When he was satisfied he nodded with pleasure at the mirror, hung it back on the wall and folded his blanket. Then he motioned to Nelio to follow him. Before they passed through the gate, which was hanging crookedly from its hinges, the man with the painted shoes stopped and stared at Nelio.

'You're too clean,' he said after a moment, and he bent down, picked up some dirt and rubbed it on Nelio's face. Nelio tried to resist, but Senhor Castigo hit him hard on the arm.

'Do you want to live? Do you want to survive? Or what?' he said. 'I can tell that you've just arrived in the city. I'm giving you the opportunity to survive – so long as you do as I say. Do you understand?'

Nelio nodded.

'Walk a few paces behind me,' continued Senhor Castigo. 'We don't know each other. Stop when I stop, walk when I walk. Remember this for the time being. I'll teach you the rest later on.'

They walked towards the town. At a street corner Senhor Castigo stopped and bought an onion. Nelio did as he had been instructed. He stopped a few paces away, and then continued to follow the man with the painted-on shoes. They walked along the base of the steep slopes until they reached one of the wide streets that Nelio recognised from the day before. They passed a café where many white people were sitting and drinking from glasses and cups. When they had left the café behind, Senhor Castigo drew Nelio into a dark stairwell that stank of urine,

'Carrying suitcases on your head is honest work, befitting a human being,' he said with a smile. 'But now you're going to learn the basis for all human labour, the most respectable profession that anyone can have.'

'I'd like to learn that,' said Nelio.

'Begging,' said Senhor Castigo. 'To arouse sympathy by means of your filth and your misery and your hunger. To help your fellow men express their generosity. Go out on to the street. When any white people come by stick out your hand, start crying and ask them for money. For food, for your brothers and sisters for whom you have sole responsibility. Your father is dead, your mother is dead, you're all alone in the world. Do you understand?'

'My mother is alive,' Nelio protested. 'My father might be too.'

Senhor Castigo flew into a rage. His eyes blazed. 'Do you want to live? Do you want to survive? Or what?' he shouted as he shook Nelio; his hand on Nelio's arm was like a claw. 'If I say they're dead, then they're dead. Right now, at this moment, while you're begging.'

'I can't cry for no reason,' said Nelio.

Senhor Castigo pulled the onion out of his pocket, bit it in half, and then grabbed Nelio hard by the neck. He rubbed the onion in Nelio's eyes until they stung and burned and his vision grew clouded with tears. Then he shoved Nelio out to the street. Nelio tried to do as he had been instructed. He stuck out his hand to the white people passing by. Mumbling, he tried to explain that he had not eaten for several days, for a week, for a month. A woman stopped. She was very fat and her skin was bright pink.

'Now you're lying,' she said. 'If you hadn't eaten for a month you would have been dead long ago.'

She walked away without giving him a thing.

Senhor Castigo hid in the shadows. Every time anyone stopped and began searching in his pockets to give Nelio a banknote, Senhor Castigo would walk past at exactly that moment, and then go back to the shadows from which he had come.

It wasn't until later that Nelio understood what was going on. In the middle of the day, when the heat was overwhelming, and Nelio was wobbly with fatigue and lack of water, Senhor Castigo said that they should leave and take a rest. They walked down to the harbour area, which Nelio had seen from a distance the day before.

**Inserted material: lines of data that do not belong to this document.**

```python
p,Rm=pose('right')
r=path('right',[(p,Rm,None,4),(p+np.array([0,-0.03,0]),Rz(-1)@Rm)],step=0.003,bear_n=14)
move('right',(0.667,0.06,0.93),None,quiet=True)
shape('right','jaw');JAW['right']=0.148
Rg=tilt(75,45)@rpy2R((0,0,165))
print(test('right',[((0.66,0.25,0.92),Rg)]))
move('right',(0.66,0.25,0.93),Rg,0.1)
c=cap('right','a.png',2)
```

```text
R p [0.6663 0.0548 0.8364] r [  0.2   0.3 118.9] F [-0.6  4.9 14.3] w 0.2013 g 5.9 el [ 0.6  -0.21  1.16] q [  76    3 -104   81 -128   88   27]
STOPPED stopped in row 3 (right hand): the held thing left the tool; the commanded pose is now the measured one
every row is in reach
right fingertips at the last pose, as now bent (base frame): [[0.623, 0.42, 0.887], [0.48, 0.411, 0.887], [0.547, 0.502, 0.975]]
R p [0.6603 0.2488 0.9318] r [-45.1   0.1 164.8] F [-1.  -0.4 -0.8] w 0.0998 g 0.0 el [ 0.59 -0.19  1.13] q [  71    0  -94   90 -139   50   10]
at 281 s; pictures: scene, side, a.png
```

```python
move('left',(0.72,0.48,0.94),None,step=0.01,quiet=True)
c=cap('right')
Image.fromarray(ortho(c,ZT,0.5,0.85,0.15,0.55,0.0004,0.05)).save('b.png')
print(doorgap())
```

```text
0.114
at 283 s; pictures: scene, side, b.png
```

In the wall of a building hung a curtain made of white plastic streamers, which Senhor Castigo swept aside. Inside, the room was dark. Nelio had trouble seeing since his eyes still smarted. A woman who was toothless and filthy and smelled of sour wine appeared with a bottle of beer and a plate of food for Senhor Castigo. He told her to bring Nelio a scrap of bread and some water. When he was ready to pay, he took a wallet out of his pocket and smiled.